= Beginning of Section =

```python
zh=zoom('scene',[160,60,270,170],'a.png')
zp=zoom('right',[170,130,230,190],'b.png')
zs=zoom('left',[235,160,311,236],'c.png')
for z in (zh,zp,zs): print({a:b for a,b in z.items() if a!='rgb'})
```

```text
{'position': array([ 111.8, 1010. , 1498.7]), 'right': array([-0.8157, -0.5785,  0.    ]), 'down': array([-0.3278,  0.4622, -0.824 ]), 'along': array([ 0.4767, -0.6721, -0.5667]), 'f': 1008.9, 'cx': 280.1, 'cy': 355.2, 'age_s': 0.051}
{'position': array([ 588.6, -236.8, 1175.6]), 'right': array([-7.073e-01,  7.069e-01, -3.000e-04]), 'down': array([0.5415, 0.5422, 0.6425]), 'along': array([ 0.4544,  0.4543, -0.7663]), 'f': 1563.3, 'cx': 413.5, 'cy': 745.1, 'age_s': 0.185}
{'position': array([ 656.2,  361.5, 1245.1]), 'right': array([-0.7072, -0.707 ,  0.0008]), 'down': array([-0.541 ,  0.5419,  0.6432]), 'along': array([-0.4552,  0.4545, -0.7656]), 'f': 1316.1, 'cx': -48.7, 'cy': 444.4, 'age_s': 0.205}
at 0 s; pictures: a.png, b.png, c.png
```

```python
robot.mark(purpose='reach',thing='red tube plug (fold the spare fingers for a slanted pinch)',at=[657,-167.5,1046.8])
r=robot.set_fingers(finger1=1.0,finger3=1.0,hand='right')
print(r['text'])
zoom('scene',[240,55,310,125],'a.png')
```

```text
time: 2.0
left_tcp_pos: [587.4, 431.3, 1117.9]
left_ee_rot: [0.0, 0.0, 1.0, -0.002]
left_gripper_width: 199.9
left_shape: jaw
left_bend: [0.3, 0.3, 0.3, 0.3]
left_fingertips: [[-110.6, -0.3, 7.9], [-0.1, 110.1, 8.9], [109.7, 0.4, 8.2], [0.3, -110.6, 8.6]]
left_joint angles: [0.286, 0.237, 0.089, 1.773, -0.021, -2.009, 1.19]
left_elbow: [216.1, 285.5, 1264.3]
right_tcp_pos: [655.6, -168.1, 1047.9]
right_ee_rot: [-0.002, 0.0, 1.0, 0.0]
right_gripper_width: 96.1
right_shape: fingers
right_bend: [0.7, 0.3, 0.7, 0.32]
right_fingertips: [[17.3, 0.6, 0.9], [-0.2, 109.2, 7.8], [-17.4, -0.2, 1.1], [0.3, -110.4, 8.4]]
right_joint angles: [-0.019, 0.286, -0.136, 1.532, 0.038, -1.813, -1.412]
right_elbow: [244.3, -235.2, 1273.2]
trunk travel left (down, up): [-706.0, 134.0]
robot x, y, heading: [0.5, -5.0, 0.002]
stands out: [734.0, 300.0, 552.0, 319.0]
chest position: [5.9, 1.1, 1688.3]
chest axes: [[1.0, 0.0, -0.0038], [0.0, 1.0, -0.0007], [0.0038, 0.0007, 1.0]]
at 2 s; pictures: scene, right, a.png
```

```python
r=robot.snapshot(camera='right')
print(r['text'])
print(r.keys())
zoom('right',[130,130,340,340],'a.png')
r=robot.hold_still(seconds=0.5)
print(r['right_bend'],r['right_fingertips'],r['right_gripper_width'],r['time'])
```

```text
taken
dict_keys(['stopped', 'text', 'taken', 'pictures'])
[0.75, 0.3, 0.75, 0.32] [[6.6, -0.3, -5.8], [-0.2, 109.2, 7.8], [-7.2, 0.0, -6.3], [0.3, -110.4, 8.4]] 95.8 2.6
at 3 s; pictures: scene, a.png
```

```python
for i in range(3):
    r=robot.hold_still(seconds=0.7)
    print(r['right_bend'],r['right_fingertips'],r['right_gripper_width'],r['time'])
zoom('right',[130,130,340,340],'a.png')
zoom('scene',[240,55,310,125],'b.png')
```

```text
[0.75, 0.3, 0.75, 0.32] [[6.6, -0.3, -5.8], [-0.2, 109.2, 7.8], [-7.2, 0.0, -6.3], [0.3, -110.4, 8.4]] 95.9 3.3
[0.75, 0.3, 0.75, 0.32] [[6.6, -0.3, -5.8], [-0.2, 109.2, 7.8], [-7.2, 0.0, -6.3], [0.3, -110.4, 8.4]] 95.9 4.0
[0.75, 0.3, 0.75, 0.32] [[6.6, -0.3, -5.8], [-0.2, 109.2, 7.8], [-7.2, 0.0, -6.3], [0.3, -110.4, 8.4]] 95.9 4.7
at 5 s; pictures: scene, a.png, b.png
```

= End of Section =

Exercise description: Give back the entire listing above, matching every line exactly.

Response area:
```python
zh=zoom('scene',[160,60,270,170],'a.png')
zp=zoom('right',[170,130,230,190],'b.png')
zs=zoom('left',[235,160,311,236],'c.png')
for z in (zh,zp,zs): print({a:b for a,b in z.items() if a!='rgb'})
```

```text
{'position': array([ 111.8, 1010. , 1498.7]), 'right': array([-0.8157, -0.5785,  0.    ]), 'down': array([-0.3278,  0.4622, -0.824 ]), 'along': array([ 0.4767, -0.6721, -0.5667]), 'f': 1008.9, 'cx': 280.1, 'cy': 355.2, 'age_s': 0.051}
{'position': array([ 588.6, -236.8, 1175.6]), 'right': array([-7.073e-01,  7.069e-01, -3.000e-04]), 'down': array([0.5415, 0.5422, 0.6425]), 'along': array([ 0.4544,  0.4543, -0.7663]), 'f': 1563.3, 'cx': 413.5, 'cy': 745.1, 'age_s': 0.185}
{'position': array([ 656.2,  361.5, 1245.1]), 'right': array([-0.7072, -0.707 ,  0.0008]), 'down': array([-0.541 ,  0.5419,  0.6432]), 'along': array([-0.4552,  0.4545, -0.7656]), 'f': 1316.1, 'cx': -48.7, 'cy': 444.4, 'age_s': 0.205}
at 0 s; pictures: a.png, b.png, c.png
```

```python
robot.mark(purpose='reach',thing='red tube plug (fold the spare fingers for a slanted pinch)',at=[657,-167.5,1046.8])
r=robot.set_fingers(finger1=1.0,finger3=1.0,hand='right')
print(r['text'])
zoom('scene',[240,55,310,125],'a.png')
```

```text
time: 2.0
left_tcp_pos: [587.4, 431.3, 1117.9]
left_ee_rot: [0.0, 0.0, 1.0, -0.002]
left_gripper_width: 199.9
left_shape: jaw
left_bend: [0.3, 0.3, 0.3, 0.3]
left_fingertips: [[-110.6, -0.3, 7.9], [-0.1, 110.1, 8.9], [109.7, 0.4, 8.2], [0.3, -110.6, 8.6]]
left_joint angles: [0.286, 0.237, 0.089, 1.773, -0.021, -2.009, 1.19]
left_elbow: [216.1, 285.5, 1264.3]
right_tcp_pos: [655.6, -168.1, 1047.9]
right_ee_rot: [-0.002, 0.0, 1.0, 0.0]
right_gripper_width: 96.1
right_shape: fingers
right_bend: [0.7, 0.3, 0.7, 0.32]
right_fingertips: [[17.3, 0.6, 0.9], [-0.2, 109.2, 7.8], [-17.4, -0.2, 1.1], [0.3, -110.4, 8.4]]
right_joint angles: [-0.019, 0.286, -0.136, 1.532, 0.038, -1.813, -1.412]
right_elbow: [244.3, -235.2, 1273.2]
trunk travel left (down, up): [-706.0, 134.0]
robot x, y, heading: [0.5, -5.0, 0.002]
stands out: [734.0, 300.0, 552.0, 319.0]
chest position: [5.9, 1.1, 1688.3]
chest axes: [[1.0, 0.0, -0.0038], [0.0, 1.0, -0.0007], [0.0038, 0.0007, 1.0]]
at 2 s; pictures: scene, right, a.png
```

```python
r=robot.snapshot(camera='right')
print(r['text'])
print(r.keys())
zoom('right',[130,130,340,340],'a.png')
r=robot.hold_still(seconds=0.5)
print(r['right_bend'],r['right_fingertips'],r['right_gripper_width'],r['time'])
```

```text
taken
dict_keys(['stopped', 'text', 'taken', 'pictures'])
[0.75, 0.3, 0.75, 0.32] [[6.6, -0.3, -5.8], [-0.2, 109.2, 7.8], [-7.2, 0.0, -6.3], [0.3, -110.4, 8.4]] 95.8 2.6
at 3 s; pictures: scene, a.png
```

```python
for i in range(3):
    r=robot.hold_still(seconds=0.7)
    print(r['right_bend'],r['right_fingertips'],r['right_gripper_width'],r['time'])
zoom('right',[130,130,340,340],'a.png')
zoom('scene',[240,55,310,125],'b.png')
```

```text
[0.75, 0.3, 0.75, 0.32] [[6.6, -0.3, -5.8], [-0.2, 109.2, 7.8], [-7.2, 0.0, -6.3], [0.3, -110.4, 8.4]] 95.9 3.3
[0.75, 0.3, 0.75, 0.32] [[6.6, -0.3, -5.8], [-0.2, 109.2, 7.8], [-7.2, 0.0, -6.3], [0.3, -110.4, 8.4]] 95.9 4.0
[0.75, 0.3, 0.75, 0.32] [[6.6, -0.3, -5.8], [-0.2, 109.2, 7.8], [-7.2, 0.0, -6.3], [0.3, -110.4, 8.4]] 95.9 4.7
at 5 s; pictures: scene, a.png, b.png
```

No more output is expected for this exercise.